A range of compounds were tested in rats and dogs, with no toxicity reported. On entering the clinic, however, elevations in ALT were seen showing liver toxicity. Some of these drugs were subsequently labeled with a box warning, while others were withdrawn from the market.
A good example of this is sitaxentan, a medication used to treat pulmonary hypertension which was removed from the market in 2010 due to concerns over liver toxicity. A review examined studies performed in multiple preclinical animal species where the severity of the toxicity was missed.
The authors highlighted that it was not a deficiency in the preclinical package that resulted in the missed toxicity and translational errors; rather, it was a shortcoming of the preclinical species to predict human outcomes, or the mechanistic details of toxicity.
When we tested this drug in both our animal DILI models, using the PhysioMimix OOC System, it was shown that the rat or dog models did not pick up the toxicity. When tested in the human MPS model, however, toxicity was flagged by all the cell health functional biomarkers. This demonstrates the translatability of both models’ in vivo outcomes.

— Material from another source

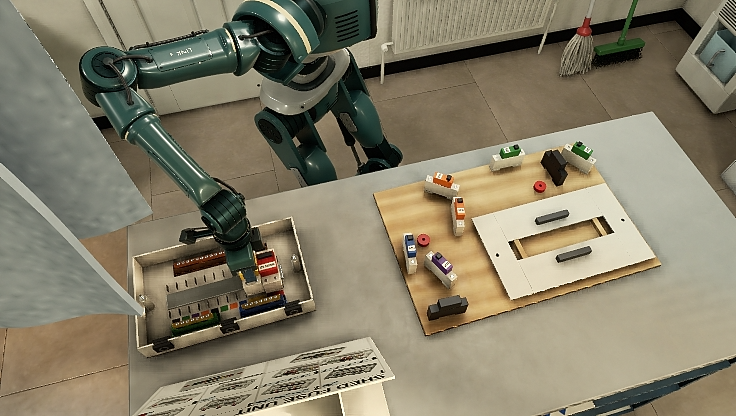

The IQ MPS consortium also highlighted tolcapone and entacapone. Both compounds were used as therapies for Parkinson's; however, tolcapone was discovered to be fatally hepatotoxic, while entacapone is considered safe. However, there has been an associated increase with ALT in some patients.
Preclinical tests did not identify the heightened risk of tolcapone. However, numerous retrospective rat and dog tests have detected tolcapone-mediated toxicity in this case.
When tested in our model, the human liver MPS captured tolcapone-mediated toxicity. Interestingly, entacapone toxicity was also detected in higher concentrations, demonstrating the sensitivity of our human model.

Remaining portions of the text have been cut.